The Alzheimer’s Foundation of America estimates that roughly 5.1 million Americans suffer from the neurodegenerative disease, and the incidences of Alzheimer’s are increasing every year. It may not be a normal part of aging, but the Alzheimer’s risk doubles every five years once you hit 65. It’s estimated that by 2050, roughly 20% of the U.S. population will suffer from Alzheimer’s. That’s a pretty terrifying thought.
But what if there was a way to protect your brain against it? What if it was something as simple as walking for a few minutes every day? I’d do it, no questions asked.

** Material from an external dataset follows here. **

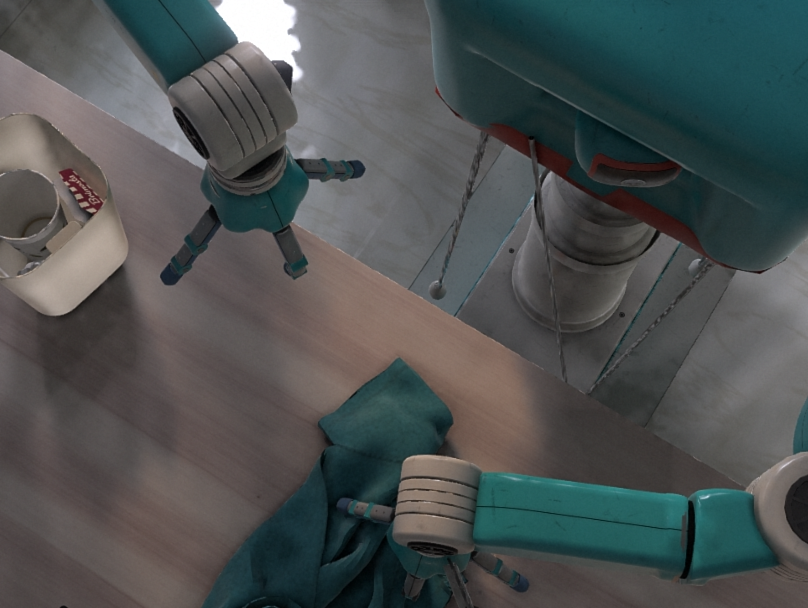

A team of researchers from the University of Maryland School of Public Health found new insights into the neuroprotective benefits of exercise. They examined how walking helped to protect the brains of adults between the ages of 60 and 88, especially those already suffering from Alzheimer’s or mild cognitive impairment.
The posterior cingulate cortex (PCC)/precuneus region of the brain is a hub of neuronal networks that is responsible for passing signals not just through the brain, but the body at large. When this hub loses connectivity, memory loss occurs. One of the main causes of this connectivity loss is amyloid accumulation, one of the indicators of both mild cognitive impairment and Alzheimer’s.

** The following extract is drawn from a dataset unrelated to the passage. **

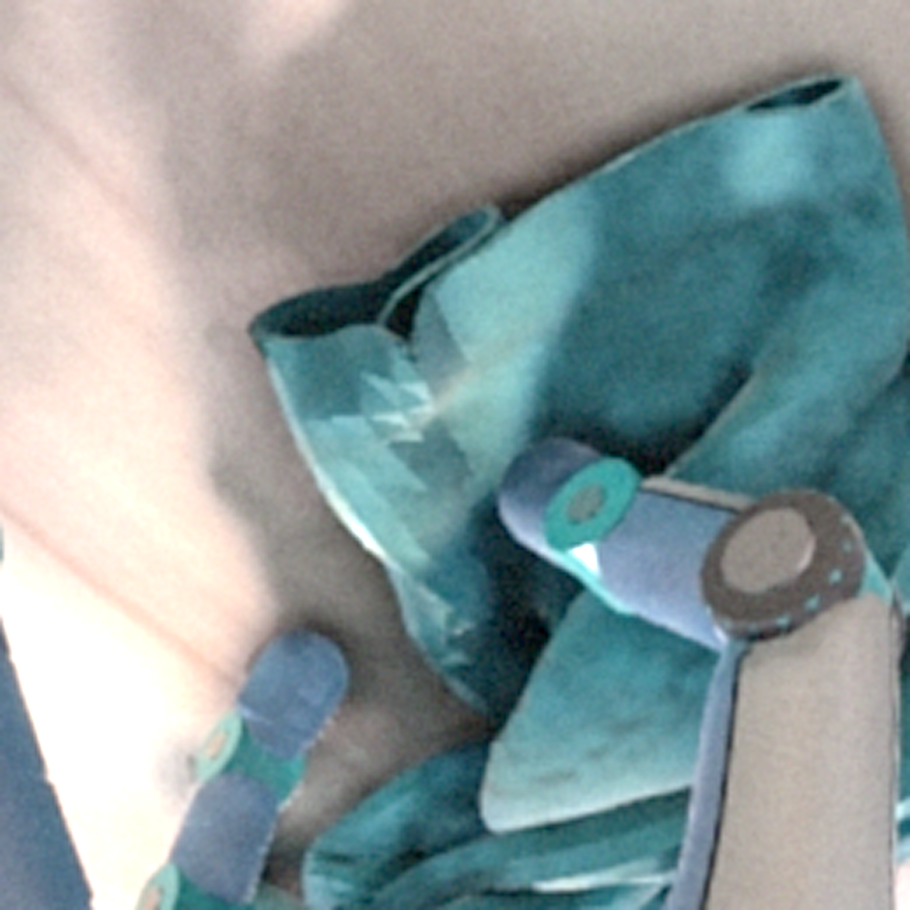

But the researchers found that 30 minutes of walking (at 50-60% MaxHR) just four times a week led to significant improvement in PCI/precuneus connectivity. Both the control (healthy) and experimental (adults with mild cognitive impairment) groups were better able to remember a memorized list of words, but the increase in brain activity was only seen among the adults with cognitive impairment.

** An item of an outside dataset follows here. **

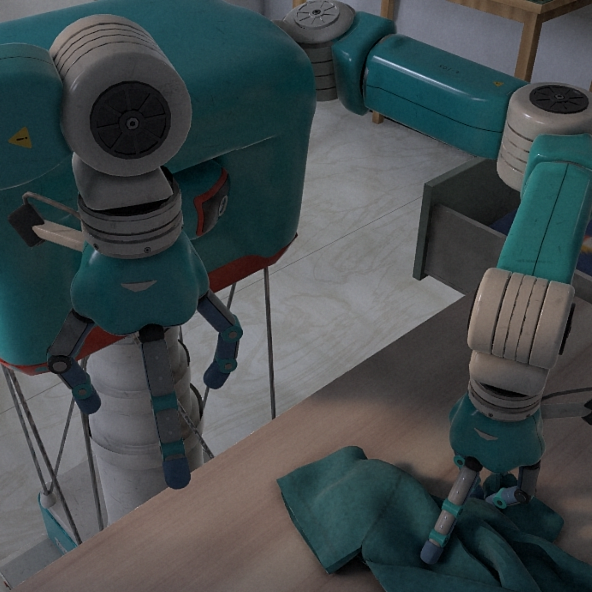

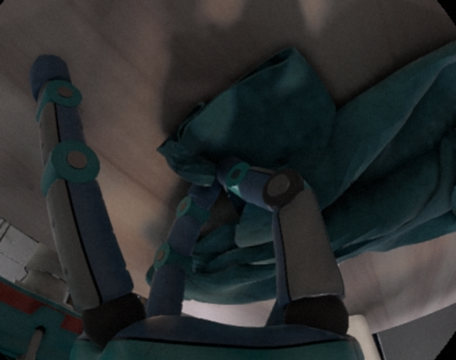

Basically, what this means is that exercise can help to re-establish lost connections in the brain and encourage better connectivity. This could enable the brain to compensate for pathway loss resulting from Alzheimer’s. The brain could form new pathways to access and store memories, even if the primary pathways are disconnected as a result of cognitive impairment.
There is hope that exercise can also stimulate brain plasticity and restore communication in brain regions affected by Alzheimer’s disease. While the findings don’t indicate that walking can reverse cognitive impairment, it may be able to help the brain compensate for it.
What have you got to lose? Just a few hours of walking a week can make a significant difference in your brain function, so put on those walking shoes and get out of the house.
1. Theresa J. Chirles, Katherine Reiter, Lauren R. Weiss, Alfonso J. Alfini, Kristy A. Nielson, J. Carson Smith. “Exercise Training and Functional Connectivity Changes in Mild Cognitive Impairment and Healthy Elders.” Journal of Alzheimer’s Disease, May 2017.